RIETI - Quando è il querelato a essere assolto con formula piena (perché il fatto non sussiste) mentre l’incauto querelante soccombe in giudizio venendo - come previsto dalla legge - condannato anche al risarcimento del danno (5.000 euro) e al pagamento delle spese legali (2.500 euro). Questo il dispositivo della sentenza penale di condanna del giudice onorario del tribunale di Rieti, Massimiliano Auriemma nei confronti di una donna reatina, su una lunga vicenda giudiziaria iniziata nel 2014 con la denuncia-querela della stessa verso M.T., originario di Morro Reatino, al quale contestava una presunta appropriazione indebita di materiali di vario genere, in riferimento a un contratto di compravendita di beni per ristorazione cui seguì regolare corrispettività economica.

I passaggi
In seguito però tra i due vennero a crearsi una serie di contrasti, dai quali prese il via un lungo braccio di ferro tra venditore e acquirente fino alla decisione finale di M.T. di restituire i locali, senza però che si giungesse a una pronuncia di risoluzione del contratto relativo alla precedente vendita delle attrezzature. Ma è a questo punto che la donna contesta all’acquirente l’appropriazione illegittima di alcuni materiali. In fase dibattimentale la difesa dell’accusato (avvocato Mauro Giovannelli del foro di Rieti) ha sostenuto la tesi della strumentalità di quella querela sporta al solo fine di poter aggirare la normativa civilistica prevista per questa fattispecie di contenzioso, dimostrando il tentativo di attuare un’ingiusta tutela di un preteso diritto tanto che - all’esito dell’istruttoria - pure la Procura chiedeva l’assoluzione dell’imputato.

Le motivazioni
Questo in considerazione anche del fatto che, nel controesame condotto dal penalista Giovannelli, la donna aveva fornito una versione diversa da quella sottoscritta nella querela, asserendo di non aver personalmente visto M.T.

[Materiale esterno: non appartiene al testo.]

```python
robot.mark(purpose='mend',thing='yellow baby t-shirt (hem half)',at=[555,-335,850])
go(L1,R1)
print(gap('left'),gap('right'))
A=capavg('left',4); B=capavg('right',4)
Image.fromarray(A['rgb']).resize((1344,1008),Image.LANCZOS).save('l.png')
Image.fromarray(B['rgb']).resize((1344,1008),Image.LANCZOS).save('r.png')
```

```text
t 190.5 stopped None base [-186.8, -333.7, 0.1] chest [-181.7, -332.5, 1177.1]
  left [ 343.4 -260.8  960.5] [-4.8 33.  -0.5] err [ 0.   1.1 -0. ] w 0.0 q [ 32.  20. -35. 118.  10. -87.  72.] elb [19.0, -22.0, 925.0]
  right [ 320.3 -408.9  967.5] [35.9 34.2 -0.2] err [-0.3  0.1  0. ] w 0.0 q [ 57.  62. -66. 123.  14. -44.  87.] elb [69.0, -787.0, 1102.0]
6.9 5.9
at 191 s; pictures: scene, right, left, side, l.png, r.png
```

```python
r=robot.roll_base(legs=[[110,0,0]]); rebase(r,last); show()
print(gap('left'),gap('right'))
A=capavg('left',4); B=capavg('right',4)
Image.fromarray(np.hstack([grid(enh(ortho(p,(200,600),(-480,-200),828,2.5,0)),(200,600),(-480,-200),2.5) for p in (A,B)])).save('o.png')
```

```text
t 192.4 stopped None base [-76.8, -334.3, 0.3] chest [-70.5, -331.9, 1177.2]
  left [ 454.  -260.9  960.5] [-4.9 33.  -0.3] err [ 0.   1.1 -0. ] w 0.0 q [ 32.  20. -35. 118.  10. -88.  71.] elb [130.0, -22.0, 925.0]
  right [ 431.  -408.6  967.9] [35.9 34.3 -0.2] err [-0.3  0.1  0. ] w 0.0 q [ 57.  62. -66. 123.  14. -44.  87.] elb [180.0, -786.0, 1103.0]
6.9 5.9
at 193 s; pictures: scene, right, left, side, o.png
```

appropriarsi e portare via i beni oggetto della denuncia, facendo inoltre emergere chiaramente il palesamento di un contratto di compravendita non risolto. In sostanza una querela giuridicamente “imprudente” e colposamente proposta con una errata valutazione della colpevolezza del querelato risultato così deliberatamente danneggiato. La donna dunque avrebbe agito attraverso un’arbitraria e temeraria denuncia, dando inoltre per scontata la risoluzione del contratto, circostanza questa che legittimava, di fatto, la traslazione della proprietà all’acquirente e la conseguente costituzione di un diritto legittimo.